You could replace log = Bouncer() with a factory method:
# in LoggingHandler
def callsite_path_logger():
filepath = inspect.stack()[1].filename
# ...
return logger
And then use it in files that want this kind of logger as:
from LoggingHandler import callsite_path_logger
log = callsite_path_logger()
Notice that with this approach you don't need the cache anymore.
One caveat is that you must remember to not pass this logger to code in other files, because the logging calls will use filepath that was determined at construction time.
If you want a logger that will always report the correct path no matter from where it is called, then indeed you must inspect the call stack non every logging call, as in the original code.
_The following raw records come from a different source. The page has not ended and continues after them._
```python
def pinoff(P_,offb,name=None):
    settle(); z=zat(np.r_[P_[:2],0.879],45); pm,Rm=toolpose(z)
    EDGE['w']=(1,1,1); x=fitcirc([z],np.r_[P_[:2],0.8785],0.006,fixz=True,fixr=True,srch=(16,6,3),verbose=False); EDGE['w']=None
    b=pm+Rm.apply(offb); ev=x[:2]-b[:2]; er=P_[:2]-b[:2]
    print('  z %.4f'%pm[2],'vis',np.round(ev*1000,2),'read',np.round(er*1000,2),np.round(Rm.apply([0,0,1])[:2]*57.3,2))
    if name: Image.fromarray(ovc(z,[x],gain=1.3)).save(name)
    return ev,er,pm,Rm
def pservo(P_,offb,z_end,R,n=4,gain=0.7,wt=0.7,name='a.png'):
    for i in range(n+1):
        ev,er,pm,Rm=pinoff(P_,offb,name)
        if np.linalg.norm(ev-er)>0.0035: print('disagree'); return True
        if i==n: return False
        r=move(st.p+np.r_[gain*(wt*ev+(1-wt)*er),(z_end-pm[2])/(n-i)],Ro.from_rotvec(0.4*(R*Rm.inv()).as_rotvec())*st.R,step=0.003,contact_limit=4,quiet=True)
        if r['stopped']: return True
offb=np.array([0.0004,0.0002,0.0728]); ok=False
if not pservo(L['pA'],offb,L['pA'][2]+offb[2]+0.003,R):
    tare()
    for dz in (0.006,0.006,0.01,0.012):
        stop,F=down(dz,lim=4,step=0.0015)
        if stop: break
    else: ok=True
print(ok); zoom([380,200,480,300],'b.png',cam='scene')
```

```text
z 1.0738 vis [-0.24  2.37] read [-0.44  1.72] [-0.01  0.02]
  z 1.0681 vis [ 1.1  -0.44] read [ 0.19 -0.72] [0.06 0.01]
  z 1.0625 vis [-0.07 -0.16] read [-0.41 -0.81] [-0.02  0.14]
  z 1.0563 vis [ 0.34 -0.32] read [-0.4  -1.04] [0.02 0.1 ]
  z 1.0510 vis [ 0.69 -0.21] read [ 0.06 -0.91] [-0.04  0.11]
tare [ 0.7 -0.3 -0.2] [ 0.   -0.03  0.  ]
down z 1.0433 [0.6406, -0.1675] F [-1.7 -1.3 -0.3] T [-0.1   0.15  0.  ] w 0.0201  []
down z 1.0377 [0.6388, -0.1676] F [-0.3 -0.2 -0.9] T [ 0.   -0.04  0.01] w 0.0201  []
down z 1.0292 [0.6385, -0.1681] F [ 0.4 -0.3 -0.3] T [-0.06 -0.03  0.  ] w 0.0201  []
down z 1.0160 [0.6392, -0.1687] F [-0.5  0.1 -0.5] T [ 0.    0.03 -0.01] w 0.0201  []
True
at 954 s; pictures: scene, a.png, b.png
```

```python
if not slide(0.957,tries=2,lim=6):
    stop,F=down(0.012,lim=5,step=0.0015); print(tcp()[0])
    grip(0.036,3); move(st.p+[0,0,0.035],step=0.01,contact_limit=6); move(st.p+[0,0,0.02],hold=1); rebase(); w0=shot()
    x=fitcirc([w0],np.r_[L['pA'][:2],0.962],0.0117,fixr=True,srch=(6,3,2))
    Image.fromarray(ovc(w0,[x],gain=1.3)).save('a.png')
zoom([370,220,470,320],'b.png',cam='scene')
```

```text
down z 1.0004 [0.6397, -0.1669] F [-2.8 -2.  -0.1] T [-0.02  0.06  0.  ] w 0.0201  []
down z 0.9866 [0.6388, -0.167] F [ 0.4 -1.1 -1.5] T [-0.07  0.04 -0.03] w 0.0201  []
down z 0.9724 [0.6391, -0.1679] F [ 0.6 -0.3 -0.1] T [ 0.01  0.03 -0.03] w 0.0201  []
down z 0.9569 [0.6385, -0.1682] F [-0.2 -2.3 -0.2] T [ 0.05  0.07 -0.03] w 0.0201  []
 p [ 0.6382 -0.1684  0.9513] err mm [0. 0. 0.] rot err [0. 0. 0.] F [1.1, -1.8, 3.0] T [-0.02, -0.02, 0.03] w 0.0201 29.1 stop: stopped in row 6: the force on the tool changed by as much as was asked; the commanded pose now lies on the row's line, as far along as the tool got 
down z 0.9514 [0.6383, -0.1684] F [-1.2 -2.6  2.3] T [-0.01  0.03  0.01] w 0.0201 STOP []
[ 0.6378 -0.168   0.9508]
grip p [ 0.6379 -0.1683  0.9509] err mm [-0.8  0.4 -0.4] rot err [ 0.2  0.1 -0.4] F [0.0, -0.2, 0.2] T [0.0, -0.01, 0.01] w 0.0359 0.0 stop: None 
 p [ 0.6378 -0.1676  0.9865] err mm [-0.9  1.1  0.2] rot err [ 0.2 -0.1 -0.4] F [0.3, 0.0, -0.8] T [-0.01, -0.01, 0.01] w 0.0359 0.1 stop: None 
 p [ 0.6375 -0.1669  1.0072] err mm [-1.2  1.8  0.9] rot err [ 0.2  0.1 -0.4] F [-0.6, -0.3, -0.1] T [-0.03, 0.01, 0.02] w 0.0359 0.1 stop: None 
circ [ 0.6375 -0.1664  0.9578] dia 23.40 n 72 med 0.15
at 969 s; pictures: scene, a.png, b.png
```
I don't recall such use case in practice, most of time loggers are created per file, using a factory method.
Transparent caching
The posted code manages the cache of loggers.
You could benefit from functools.cache to do that for you,
getting rid of the loggers cache:
@functools.cache
def logger_for(filepath):
logger = logging.getLogger(filepath)
# ...
return logger
class Bouncer:
def __getattr__(self, item):
return getattr(logger_for(inspect.stack()[1].filename), item)
Minor issues
Instead of path in loggers.keys() you can write simply path in loggers.
Instead of this:
if (filepath := inspect.stack()[2].filename) not in loggers:
I think this is easier to read, with one statement per line:
filepath = inspect.stack()[2].filename
if filepath not in loggers:
I would rename loggr to the natural spelling logger.